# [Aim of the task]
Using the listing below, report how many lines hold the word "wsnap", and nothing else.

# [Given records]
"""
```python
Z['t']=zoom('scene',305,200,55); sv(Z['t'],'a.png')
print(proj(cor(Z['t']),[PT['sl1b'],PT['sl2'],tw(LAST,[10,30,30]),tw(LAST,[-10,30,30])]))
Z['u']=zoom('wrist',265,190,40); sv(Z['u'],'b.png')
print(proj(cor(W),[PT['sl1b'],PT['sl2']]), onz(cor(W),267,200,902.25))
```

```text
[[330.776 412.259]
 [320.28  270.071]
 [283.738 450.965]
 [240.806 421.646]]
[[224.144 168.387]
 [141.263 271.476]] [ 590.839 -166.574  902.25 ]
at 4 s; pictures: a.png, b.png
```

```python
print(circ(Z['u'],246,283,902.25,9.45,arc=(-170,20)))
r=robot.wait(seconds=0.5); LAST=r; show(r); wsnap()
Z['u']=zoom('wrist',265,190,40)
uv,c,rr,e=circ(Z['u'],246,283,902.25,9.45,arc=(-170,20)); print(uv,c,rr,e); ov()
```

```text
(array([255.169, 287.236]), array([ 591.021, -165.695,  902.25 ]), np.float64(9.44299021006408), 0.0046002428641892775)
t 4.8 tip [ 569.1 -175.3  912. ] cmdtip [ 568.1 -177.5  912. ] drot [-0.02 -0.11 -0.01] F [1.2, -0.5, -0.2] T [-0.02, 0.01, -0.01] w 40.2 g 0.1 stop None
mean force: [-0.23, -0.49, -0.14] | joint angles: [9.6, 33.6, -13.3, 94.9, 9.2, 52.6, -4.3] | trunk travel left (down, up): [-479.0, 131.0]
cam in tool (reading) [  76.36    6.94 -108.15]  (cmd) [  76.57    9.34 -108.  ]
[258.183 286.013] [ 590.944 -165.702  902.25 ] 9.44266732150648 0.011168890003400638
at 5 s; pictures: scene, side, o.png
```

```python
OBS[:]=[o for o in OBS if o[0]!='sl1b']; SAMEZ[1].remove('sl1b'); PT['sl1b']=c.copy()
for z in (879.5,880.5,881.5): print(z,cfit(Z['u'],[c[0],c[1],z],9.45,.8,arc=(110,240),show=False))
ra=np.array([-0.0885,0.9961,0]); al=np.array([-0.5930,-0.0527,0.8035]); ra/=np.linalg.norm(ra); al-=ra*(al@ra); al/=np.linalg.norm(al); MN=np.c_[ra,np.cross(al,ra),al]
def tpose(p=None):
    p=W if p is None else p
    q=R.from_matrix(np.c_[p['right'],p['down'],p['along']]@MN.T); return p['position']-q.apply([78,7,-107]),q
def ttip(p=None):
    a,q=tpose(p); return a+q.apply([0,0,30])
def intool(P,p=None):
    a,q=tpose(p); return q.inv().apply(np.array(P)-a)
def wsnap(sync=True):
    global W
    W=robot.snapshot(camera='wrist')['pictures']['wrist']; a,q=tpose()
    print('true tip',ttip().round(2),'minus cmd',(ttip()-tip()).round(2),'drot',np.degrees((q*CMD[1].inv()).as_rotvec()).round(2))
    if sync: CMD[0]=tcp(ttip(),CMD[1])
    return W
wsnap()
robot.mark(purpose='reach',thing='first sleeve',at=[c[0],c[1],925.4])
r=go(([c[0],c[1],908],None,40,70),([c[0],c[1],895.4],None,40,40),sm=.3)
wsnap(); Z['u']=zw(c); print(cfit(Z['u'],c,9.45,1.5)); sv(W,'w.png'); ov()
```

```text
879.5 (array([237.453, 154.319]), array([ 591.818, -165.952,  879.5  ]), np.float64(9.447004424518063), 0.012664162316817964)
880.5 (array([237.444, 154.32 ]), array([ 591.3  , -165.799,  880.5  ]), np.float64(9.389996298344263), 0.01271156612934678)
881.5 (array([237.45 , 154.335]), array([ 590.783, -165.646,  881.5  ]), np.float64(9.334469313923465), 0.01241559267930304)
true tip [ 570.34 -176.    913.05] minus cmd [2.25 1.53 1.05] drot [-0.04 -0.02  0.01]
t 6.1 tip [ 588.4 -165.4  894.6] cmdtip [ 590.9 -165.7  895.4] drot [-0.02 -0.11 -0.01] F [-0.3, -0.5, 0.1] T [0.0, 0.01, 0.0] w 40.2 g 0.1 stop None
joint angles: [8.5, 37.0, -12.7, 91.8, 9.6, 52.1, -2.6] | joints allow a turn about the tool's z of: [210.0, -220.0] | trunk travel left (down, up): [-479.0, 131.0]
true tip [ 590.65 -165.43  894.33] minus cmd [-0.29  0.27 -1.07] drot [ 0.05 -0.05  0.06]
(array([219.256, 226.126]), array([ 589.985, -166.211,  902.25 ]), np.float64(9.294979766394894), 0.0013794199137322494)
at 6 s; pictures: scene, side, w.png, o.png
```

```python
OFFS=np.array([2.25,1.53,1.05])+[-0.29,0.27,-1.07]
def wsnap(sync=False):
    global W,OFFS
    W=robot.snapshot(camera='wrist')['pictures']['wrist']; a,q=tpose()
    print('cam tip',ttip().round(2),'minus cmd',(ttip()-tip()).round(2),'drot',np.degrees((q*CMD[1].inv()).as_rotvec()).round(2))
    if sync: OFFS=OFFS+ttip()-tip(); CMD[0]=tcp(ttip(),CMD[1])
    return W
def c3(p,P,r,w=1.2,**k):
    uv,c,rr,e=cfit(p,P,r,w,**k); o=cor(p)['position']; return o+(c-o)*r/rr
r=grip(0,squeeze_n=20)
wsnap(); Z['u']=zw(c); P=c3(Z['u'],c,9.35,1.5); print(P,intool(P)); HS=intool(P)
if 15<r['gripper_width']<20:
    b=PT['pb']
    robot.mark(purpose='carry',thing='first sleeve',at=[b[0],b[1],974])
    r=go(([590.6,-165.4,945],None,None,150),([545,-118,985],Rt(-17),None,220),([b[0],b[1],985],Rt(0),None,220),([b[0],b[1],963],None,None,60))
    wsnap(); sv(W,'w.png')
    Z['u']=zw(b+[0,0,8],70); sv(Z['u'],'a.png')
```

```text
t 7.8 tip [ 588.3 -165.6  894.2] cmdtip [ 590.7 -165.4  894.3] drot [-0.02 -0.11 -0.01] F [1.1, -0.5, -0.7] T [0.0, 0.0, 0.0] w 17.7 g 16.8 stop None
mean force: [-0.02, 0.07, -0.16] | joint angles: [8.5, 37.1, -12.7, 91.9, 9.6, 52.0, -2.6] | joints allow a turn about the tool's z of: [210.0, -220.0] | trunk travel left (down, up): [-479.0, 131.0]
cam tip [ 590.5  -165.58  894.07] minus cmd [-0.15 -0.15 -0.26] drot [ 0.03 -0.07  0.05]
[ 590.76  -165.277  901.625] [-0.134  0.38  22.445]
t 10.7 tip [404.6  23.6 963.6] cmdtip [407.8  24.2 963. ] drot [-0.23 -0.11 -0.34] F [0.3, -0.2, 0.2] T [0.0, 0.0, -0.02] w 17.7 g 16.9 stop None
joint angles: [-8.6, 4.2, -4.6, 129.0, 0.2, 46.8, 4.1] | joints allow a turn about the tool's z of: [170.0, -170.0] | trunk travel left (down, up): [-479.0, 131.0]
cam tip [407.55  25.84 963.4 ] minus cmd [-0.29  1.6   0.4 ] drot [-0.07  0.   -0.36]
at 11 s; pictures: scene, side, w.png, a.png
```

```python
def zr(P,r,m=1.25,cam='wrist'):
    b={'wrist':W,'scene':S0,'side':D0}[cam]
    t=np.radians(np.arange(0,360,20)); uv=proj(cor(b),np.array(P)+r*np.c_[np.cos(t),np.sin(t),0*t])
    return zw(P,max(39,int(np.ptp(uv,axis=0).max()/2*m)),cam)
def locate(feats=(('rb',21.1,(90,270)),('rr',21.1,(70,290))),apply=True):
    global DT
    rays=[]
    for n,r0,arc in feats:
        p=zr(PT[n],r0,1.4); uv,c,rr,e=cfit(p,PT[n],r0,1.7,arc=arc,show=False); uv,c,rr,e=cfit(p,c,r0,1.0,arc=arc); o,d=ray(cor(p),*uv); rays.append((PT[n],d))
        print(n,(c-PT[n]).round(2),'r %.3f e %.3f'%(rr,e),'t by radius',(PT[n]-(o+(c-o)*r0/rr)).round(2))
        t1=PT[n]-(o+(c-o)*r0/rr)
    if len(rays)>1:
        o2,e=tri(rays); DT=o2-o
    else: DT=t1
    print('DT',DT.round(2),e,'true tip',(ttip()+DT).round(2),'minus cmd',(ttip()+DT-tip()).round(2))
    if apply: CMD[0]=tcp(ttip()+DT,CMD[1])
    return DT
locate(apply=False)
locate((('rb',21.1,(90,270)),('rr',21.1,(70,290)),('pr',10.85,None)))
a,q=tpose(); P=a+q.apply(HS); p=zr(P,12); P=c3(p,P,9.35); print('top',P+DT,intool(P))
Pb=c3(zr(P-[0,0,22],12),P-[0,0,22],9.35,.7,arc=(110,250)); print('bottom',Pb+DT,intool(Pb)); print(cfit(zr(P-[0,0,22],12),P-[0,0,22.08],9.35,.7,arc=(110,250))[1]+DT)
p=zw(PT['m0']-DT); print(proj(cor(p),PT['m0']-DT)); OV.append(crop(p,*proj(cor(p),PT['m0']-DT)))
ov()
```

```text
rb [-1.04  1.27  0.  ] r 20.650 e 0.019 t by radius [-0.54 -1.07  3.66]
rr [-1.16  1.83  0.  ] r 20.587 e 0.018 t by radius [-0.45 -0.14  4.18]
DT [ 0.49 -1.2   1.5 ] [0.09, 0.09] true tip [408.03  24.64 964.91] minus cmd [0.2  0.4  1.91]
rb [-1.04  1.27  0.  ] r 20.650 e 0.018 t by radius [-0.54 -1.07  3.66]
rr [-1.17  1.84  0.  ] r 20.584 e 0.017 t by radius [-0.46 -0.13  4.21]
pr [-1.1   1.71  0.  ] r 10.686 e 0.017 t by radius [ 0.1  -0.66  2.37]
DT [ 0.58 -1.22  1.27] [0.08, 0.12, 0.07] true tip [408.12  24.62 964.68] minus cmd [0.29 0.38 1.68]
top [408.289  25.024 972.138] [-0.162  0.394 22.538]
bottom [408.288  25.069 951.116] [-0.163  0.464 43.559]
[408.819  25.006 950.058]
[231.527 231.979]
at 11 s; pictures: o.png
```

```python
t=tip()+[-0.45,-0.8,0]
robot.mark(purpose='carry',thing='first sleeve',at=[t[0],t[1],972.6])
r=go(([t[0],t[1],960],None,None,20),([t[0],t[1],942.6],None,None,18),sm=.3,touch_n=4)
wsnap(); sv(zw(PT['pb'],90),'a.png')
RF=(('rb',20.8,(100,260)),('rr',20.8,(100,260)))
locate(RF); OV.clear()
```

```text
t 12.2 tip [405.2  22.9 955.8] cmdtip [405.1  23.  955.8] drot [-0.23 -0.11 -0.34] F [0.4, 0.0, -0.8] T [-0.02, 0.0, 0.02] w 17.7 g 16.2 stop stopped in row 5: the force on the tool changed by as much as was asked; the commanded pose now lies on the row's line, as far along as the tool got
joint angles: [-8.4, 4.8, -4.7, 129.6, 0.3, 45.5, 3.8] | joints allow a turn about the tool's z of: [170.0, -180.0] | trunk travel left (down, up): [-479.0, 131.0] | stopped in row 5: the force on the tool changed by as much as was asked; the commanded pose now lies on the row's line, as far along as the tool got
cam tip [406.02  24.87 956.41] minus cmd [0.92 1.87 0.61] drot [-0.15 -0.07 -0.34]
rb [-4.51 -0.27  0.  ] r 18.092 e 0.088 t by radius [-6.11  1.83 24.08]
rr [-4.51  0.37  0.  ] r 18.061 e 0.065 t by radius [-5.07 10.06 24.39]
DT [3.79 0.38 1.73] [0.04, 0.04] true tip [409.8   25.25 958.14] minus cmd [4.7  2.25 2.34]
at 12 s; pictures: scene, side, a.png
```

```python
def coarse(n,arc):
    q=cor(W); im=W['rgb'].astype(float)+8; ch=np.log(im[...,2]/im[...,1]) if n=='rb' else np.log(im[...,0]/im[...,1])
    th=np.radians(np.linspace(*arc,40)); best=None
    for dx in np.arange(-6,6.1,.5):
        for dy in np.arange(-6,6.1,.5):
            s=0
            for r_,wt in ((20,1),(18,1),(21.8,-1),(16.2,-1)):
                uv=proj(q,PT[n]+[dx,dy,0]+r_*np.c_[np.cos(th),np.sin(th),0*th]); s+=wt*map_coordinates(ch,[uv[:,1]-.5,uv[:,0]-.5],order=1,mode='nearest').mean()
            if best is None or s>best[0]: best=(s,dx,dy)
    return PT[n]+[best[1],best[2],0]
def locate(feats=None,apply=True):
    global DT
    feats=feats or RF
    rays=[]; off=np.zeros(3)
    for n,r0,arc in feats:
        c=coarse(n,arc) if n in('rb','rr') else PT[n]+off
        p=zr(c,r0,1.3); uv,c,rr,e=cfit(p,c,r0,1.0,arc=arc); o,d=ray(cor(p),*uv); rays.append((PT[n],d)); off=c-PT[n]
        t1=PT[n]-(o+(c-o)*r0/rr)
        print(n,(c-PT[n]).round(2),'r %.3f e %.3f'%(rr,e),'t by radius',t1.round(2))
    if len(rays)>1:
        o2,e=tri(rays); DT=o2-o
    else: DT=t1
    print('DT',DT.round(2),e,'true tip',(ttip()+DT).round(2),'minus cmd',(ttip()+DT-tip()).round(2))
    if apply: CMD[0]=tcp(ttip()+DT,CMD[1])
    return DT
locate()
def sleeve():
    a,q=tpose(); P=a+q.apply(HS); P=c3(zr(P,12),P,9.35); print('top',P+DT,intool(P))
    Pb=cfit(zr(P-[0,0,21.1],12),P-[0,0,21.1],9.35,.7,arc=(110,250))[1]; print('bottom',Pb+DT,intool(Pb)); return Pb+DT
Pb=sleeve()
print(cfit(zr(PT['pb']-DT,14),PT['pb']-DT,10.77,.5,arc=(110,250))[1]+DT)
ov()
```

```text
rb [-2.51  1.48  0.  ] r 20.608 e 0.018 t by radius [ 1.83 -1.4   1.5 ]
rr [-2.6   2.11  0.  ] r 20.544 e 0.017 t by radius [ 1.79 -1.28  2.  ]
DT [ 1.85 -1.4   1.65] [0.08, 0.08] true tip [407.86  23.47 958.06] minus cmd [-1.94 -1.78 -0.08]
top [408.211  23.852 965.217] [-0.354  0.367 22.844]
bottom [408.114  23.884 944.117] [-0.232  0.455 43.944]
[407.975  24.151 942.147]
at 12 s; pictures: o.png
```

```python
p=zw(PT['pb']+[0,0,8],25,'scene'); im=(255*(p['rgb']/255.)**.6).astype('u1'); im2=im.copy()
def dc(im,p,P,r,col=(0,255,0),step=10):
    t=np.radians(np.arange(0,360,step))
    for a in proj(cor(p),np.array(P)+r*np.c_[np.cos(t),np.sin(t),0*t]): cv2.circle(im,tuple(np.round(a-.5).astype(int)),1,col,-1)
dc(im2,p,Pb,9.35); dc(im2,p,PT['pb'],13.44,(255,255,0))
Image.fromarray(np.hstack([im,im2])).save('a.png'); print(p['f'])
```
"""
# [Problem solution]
8